Otra afirmación que resultará revolucionaria para algunos: «El más amplio y transversal estudio que se ha hecho sobre seres humanos es el ‘Harvard Grant’. Concluyó que el éxito profesional en la vida, que es lo que queremos para nuestros hijos, resulta de haber hecho tareas rutinarias de pequeños (la compra, ordenar la habitación, poner la lavadora…) y mejor cuanto antes empiecen. El enfoque mental es: ‘hay un trabajo desagradable pendiente y alguien tiene que hacerlo: yo puedo. Voy a contribuir con mi esfuerzo al avance de todos’, y eso es lo que te hace prosperar en el trabajo».
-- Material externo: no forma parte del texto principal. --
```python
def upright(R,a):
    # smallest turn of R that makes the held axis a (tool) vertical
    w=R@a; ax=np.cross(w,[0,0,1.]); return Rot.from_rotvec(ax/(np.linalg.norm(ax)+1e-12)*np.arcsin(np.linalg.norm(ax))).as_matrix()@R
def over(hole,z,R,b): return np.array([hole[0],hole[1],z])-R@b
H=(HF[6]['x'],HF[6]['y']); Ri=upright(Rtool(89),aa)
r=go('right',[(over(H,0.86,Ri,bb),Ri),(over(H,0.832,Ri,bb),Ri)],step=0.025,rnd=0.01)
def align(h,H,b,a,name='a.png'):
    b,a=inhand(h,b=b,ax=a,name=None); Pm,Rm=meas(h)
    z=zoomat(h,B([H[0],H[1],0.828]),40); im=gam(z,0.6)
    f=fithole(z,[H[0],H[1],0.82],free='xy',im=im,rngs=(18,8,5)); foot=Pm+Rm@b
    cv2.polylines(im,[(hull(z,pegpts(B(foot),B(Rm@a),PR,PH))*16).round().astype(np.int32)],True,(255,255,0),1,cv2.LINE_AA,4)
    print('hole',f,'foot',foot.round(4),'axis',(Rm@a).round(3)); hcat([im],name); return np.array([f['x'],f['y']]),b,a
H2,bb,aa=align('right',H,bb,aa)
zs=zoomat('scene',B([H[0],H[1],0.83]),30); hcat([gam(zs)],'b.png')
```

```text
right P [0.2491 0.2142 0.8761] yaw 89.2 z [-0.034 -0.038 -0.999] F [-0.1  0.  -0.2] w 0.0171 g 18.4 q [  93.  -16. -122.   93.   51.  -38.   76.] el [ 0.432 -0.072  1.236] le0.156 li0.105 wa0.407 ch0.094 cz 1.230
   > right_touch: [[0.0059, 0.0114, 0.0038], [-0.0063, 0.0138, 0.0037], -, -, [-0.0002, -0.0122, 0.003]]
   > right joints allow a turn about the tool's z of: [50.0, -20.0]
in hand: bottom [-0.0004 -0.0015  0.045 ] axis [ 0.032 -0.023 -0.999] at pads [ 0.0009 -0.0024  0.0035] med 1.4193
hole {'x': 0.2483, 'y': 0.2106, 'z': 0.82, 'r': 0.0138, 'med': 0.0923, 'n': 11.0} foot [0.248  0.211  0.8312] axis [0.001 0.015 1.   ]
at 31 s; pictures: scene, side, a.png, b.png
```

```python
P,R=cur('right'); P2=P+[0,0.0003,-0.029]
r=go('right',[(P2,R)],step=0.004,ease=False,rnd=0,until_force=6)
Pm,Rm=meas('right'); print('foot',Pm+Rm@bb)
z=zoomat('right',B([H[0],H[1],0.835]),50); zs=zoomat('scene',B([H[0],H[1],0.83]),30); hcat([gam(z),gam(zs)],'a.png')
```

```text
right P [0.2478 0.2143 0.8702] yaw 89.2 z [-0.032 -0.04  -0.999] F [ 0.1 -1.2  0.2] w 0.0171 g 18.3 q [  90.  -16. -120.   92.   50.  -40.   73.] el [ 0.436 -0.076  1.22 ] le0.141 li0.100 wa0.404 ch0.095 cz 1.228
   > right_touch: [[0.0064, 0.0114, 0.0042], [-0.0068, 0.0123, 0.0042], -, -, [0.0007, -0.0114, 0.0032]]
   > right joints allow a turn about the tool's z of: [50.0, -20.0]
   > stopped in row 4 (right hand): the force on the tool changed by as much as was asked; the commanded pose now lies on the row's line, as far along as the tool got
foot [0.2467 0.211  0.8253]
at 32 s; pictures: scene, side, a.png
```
Y para ella, el mismo estudio tiene otro hallazgo aún más importante: «La felicidad en la vida viene del amor. No del amor por el trabajo, del amor por las personas: el cónyuge, los compañeros, los amigos, la familia… Lo que la infancia necesita es que enseñemos a nuestros niños a amar».
Si has cometido la locura de ser padre, la próxima vez que alguien te diga que está siguiendo un nuevo método para que sus hijos (y no los tuyos) tengan éxito, y que la clave está en tal o cual materia o en tal o cual colegio exclusivo, ya sabes: puedes decirle que en Stanford lo tienen claro: lo básico es que pongan la mesa, que bajen a por el pan y que jueguen a su bola por pura diversión. Lo de toda la vida, vamos. Y si saca malas notas, quizá necesita un extra de amor.